His parents tried to help me. Mine did too. We were both only children. But I didn’t need comfort or company. I didn’t want to spend Christmas surrounded by sympathetic looks, forced dinners, awkward silences around a table decorated with lights.
I sold our house in Minneapolis and left.
I promised I would come back when I felt better. That’s what I told my parents. The truth was, I never knew what “feeling better” meant after burying a husband and a child I never got to hold in my arms.
I spent the next two years isolated in my cabin in Wyoming. I grew far too accustomed to my solitude. My name is Johanna Grant. I was twenty-six years old, already a widow, and I had lost a baby. That escape was supposed to be temporary.
But the cold Wyoming air, especially in December, did me good. There were no carols. No celebrations. Christmas passed beneath the snow, in silence, as if the world were finally respecting my grief.
There is nothing like silence. Being alone was the safest thing.
Obviously, I was alone in the cabin when it happened.
It had snowed heavily, and I was very happy about it. Snow inspired me to create, and I could invent the wildest things just by staring fixedly at an indistinct animal track in the white blanket. I could spend hours looking at that track. And then—bam—I would lock myself in to write. That night, I stayed in front of the computer until three in the morning. I didn’t want to let go of the keyboard. I stopped the scene when the female protagonist closed her eyes to rest, and I, just like her, felt the urge to lie down and disappear from the world for a few hours.
I didn’t like turning off the lights, but otherwise I couldn’t sleep.
A large, round moon hung outside my window, keeping me company.

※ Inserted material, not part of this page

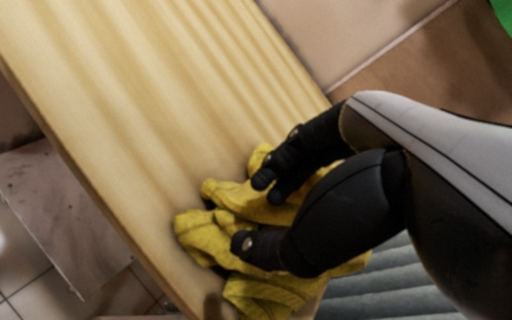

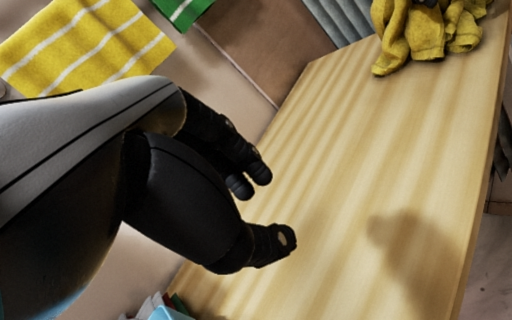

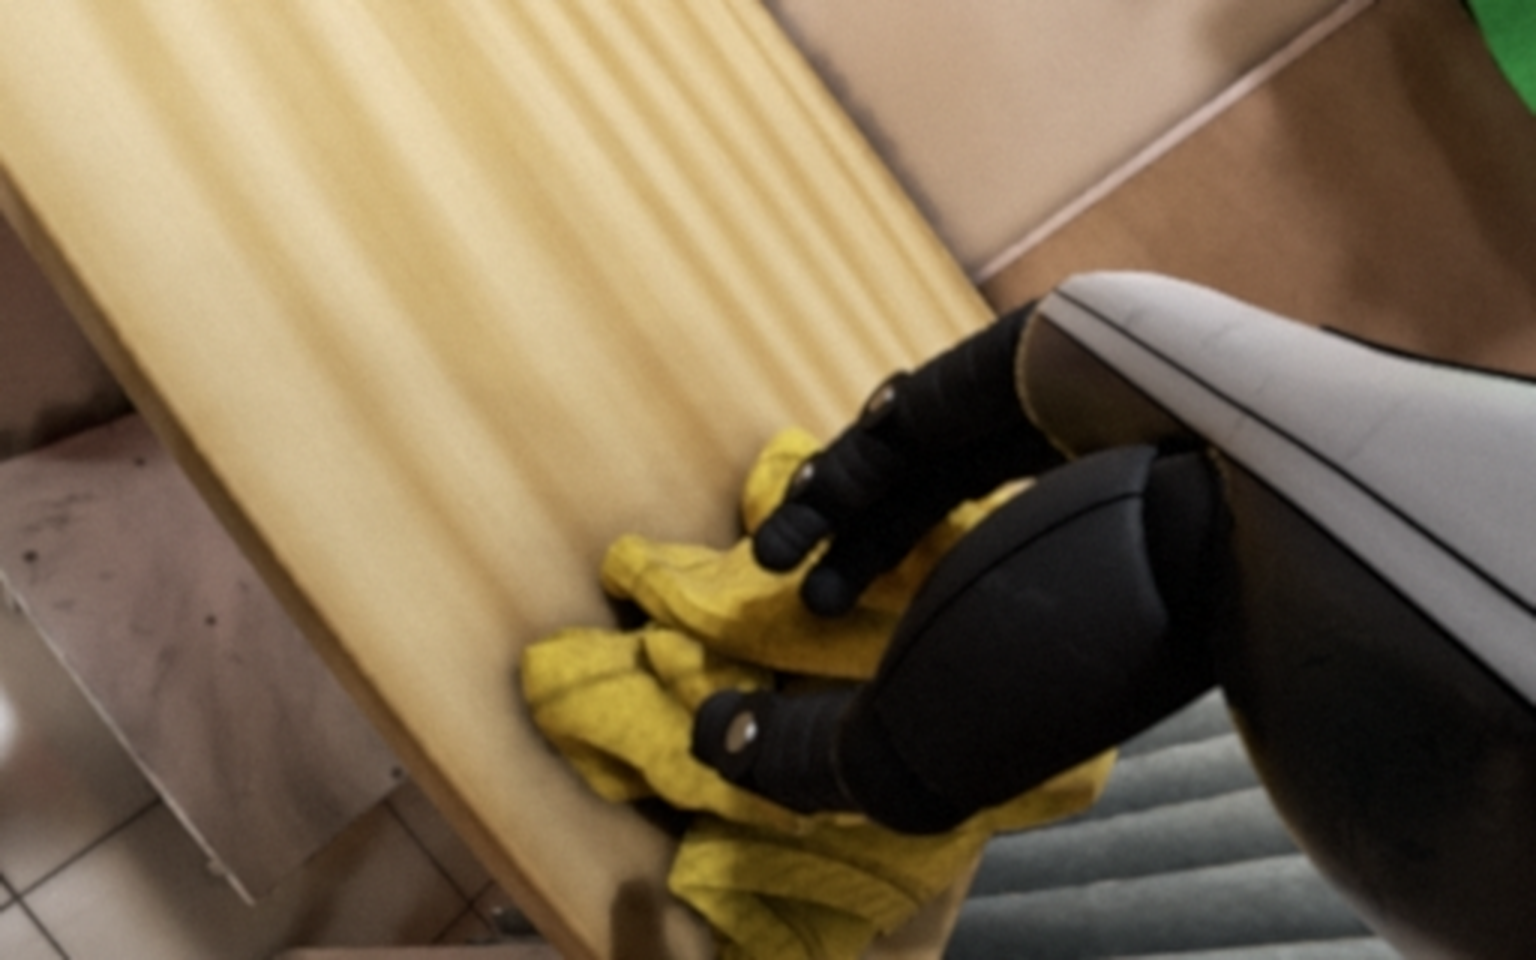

I think it was nearly four when I suddenly opened my eyes in the darkness and saw the same white moon through the window, now veiled by torn strips of cloud carried off by the wind. I lifted myself on the mattress, trying to listen more closely.
It sounded like…
Someone was scratching at my door. A pitiful whine as well. Was it a dog? Only a dog made sounds like that, I knew it. Toby, Paul’s Labrador, used to do that when he urgently wanted to come inside and curl up at my husband’s feet. For some reason, the sound chilled my blood. Still, I got up and went downstairs. I wrapped myself in a thick blue bathrobe and grabbed a broom from the closet, just in case. I felt ridiculous. It was just a dog. Maybe the poor animal was freezing, separated from its family and looking for a place to spend the night. How embarrassing.
The little animal kept scratching at the door with its claws, whimpering, pounding.

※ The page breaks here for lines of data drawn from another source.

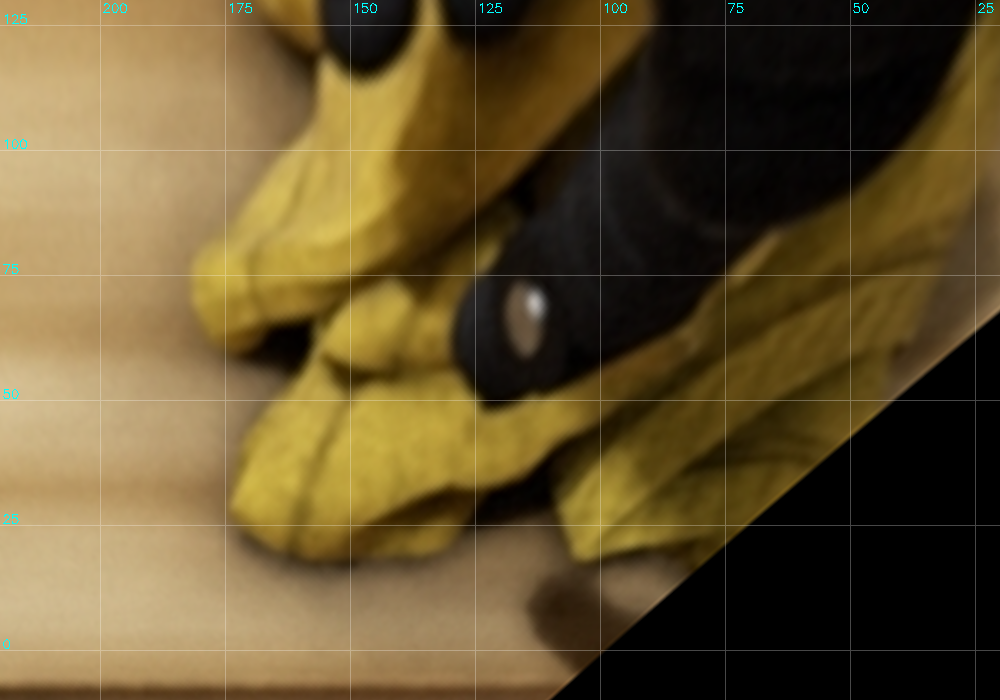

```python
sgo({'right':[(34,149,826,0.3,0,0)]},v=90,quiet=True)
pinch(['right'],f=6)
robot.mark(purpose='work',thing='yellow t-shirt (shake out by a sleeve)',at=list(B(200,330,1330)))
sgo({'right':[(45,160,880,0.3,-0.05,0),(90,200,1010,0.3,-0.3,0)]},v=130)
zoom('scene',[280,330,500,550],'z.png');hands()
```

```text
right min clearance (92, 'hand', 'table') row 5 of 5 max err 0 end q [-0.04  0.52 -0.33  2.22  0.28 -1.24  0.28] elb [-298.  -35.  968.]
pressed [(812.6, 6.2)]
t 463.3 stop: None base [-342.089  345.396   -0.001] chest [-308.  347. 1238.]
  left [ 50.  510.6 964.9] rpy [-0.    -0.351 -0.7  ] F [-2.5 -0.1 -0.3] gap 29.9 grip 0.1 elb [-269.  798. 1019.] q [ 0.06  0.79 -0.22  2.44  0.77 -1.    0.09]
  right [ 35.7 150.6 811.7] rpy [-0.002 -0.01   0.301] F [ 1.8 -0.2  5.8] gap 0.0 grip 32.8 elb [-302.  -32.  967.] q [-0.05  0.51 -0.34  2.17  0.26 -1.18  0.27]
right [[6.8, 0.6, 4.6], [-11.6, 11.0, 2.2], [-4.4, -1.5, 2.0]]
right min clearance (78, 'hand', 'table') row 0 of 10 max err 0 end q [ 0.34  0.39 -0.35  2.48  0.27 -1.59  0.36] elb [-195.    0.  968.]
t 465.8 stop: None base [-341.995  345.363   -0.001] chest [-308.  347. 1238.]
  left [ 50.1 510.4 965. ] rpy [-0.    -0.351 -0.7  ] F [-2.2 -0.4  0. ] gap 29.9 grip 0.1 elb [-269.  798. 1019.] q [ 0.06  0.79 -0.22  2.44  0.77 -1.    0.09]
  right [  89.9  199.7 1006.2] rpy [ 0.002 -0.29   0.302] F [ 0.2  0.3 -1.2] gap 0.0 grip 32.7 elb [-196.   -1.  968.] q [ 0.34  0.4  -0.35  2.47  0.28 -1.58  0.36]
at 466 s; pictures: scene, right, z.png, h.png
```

It was pounding hard, actually. As if it were throwing its shoulder against the door—but I didn’t connect that to anything at the time. I turned on the lights on the ground floor and left the broom by the coat rack.
When I opened the door, however, I saw a child.
Or a cub.
At that moment, I couldn’t define what it was.

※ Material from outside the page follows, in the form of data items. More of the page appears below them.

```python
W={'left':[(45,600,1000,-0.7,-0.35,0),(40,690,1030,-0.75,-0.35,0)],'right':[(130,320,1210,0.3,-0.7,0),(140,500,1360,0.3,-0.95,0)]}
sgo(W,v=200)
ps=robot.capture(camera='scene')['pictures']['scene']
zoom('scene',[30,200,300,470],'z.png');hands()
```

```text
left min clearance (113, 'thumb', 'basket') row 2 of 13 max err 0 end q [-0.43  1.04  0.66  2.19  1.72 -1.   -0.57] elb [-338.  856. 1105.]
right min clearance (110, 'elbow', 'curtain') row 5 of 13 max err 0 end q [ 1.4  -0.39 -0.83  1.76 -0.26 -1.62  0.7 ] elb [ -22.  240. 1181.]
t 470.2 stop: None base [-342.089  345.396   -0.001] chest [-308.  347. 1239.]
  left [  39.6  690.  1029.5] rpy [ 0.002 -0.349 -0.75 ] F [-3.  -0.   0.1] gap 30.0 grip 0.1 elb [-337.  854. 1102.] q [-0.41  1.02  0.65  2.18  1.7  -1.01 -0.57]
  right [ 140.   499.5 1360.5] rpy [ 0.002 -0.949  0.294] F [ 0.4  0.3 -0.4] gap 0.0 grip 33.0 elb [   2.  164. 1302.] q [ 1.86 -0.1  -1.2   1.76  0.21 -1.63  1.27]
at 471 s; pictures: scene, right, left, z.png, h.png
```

I can’t even describe the scream I let out when I recognized its shape in the shadow of the porch. I stumbled backward, forgetting about the door and the fact that it could come inside, and I screamed again when the creature’s whimpering grew louder. It was curled up on the wooden floor and crawled in until it reached the rug, its snout pressed close to the level of the boards and its eyes fixed on me, its pupils extremely dilated by the light of the energy-saving lamps. Its eyes were large, glassy, and blue. A deep blue. Human. Too human…
I climbed onto the couch and screamed again, trembling all over.